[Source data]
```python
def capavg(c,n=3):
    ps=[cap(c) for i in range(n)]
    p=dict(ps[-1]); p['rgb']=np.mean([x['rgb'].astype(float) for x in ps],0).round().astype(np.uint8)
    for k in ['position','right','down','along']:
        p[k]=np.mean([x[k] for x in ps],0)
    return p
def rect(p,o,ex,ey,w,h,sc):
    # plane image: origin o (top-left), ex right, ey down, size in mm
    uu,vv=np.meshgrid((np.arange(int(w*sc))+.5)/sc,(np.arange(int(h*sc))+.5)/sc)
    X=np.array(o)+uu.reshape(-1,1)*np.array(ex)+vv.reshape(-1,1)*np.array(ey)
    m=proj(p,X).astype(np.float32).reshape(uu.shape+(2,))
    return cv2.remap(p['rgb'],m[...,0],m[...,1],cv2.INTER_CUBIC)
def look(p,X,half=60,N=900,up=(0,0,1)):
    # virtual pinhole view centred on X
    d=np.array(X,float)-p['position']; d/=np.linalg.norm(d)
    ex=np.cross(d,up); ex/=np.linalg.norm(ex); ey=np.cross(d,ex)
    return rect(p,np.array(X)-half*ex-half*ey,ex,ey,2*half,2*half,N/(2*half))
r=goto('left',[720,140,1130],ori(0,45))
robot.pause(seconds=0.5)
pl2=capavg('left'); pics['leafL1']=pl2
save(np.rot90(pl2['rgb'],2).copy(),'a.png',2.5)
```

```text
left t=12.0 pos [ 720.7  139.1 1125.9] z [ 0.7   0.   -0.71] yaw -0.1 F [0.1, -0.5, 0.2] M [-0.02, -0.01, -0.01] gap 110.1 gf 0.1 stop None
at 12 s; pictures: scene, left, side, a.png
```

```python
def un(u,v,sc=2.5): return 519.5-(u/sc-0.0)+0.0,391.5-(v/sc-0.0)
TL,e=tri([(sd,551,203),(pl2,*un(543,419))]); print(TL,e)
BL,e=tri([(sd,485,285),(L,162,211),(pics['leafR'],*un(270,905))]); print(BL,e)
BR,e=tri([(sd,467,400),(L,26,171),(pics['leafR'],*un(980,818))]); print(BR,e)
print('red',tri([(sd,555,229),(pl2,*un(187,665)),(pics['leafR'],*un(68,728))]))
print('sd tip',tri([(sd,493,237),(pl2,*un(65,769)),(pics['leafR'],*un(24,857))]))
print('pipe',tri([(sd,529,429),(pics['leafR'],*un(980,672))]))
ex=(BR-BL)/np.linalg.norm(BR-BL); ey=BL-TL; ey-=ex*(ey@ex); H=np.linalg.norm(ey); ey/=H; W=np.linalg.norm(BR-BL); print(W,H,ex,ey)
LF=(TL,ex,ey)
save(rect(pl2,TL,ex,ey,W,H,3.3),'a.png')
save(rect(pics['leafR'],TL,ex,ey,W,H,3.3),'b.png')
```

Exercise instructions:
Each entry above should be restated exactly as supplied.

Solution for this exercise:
```python
def capavg(c,n=3):
    ps=[cap(c) for i in range(n)]
    p=dict(ps[-1]); p['rgb']=np.mean([x['rgb'].astype(float) for x in ps],0).round().astype(np.uint8)
    for k in ['position','right','down','along']:
        p[k]=np.mean([x[k] for x in ps],0)
    return p
def rect(p,o,ex,ey,w,h,sc):
    # plane image: origin o (top-left), ex right, ey down, size in mm
    uu,vv=np.meshgrid((np.arange(int(w*sc))+.5)/sc,(np.arange(int(h*sc))+.5)/sc)
    X=np.array(o)+uu.reshape(-1,1)*np.array(ex)+vv.reshape(-1,1)*np.array(ey)
    m=proj(p,X).astype(np.float32).reshape(uu.shape+(2,))
    return cv2.remap(p['rgb'],m[...,0],m[...,1],cv2.INTER_CUBIC)
def look(p,X,half=60,N=900,up=(0,0,1)):
    # virtual pinhole view centred on X
    d=np.array(X,float)-p['position']; d/=np.linalg.norm(d)
    ex=np.cross(d,up); ex/=np.linalg.norm(ex); ey=np.cross(d,ex)
    return rect(p,np.array(X)-half*ex-half*ey,ex,ey,2*half,2*half,N/(2*half))
r=goto('left',[720,140,1130],ori(0,45))
robot.pause(seconds=0.5)
pl2=capavg('left'); pics['leafL1']=pl2
save(np.rot90(pl2['rgb'],2).copy(),'a.png',2.5)
```

```text
left t=12.0 pos [ 720.7  139.1 1125.9] z [ 0.7   0.   -0.71] yaw -0.1 F [0.1, -0.5, 0.2] M [-0.02, -0.01, -0.01] gap 110.1 gf 0.1 stop None
at 12 s; pictures: scene, left, side, a.png
```

```python
def un(u,v,sc=2.5): return 519.5-(u/sc-0.0)+0.0,391.5-(v/sc-0.0)
TL,e=tri([(sd,551,203),(pl2,*un(543,419))]); print(TL,e)
BL,e=tri([(sd,485,285),(L,162,211),(pics['leafR'],*un(270,905))]); print(BL,e)
BR,e=tri([(sd,467,400),(L,26,171),(pics['leafR'],*un(980,818))]); print(BR,e)
print('red',tri([(sd,555,229),(pl2,*un(187,665)),(pics['leafR'],*un(68,728))]))
print('sd tip',tri([(sd,493,237),(pl2,*un(65,769)),(pics['leafR'],*un(24,857))]))
print('pipe',tri([(sd,529,429),(pics['leafR'],*un(980,672))]))
ex=(BR-BL)/np.linalg.norm(BR-BL); ey=BL-TL; ey-=ex*(ey@ex); H=np.linalg.norm(ey); ey/=H; W=np.linalg.norm(BR-BL); print(W,H,ex,ey)
LF=(TL,ex,ey)
save(rect(pl2,TL,ex,ey,W,H,3.3),'a.png')
save(rect(pics['leafR'],TL,ex,ey,W,H,3.3),'b.png')
```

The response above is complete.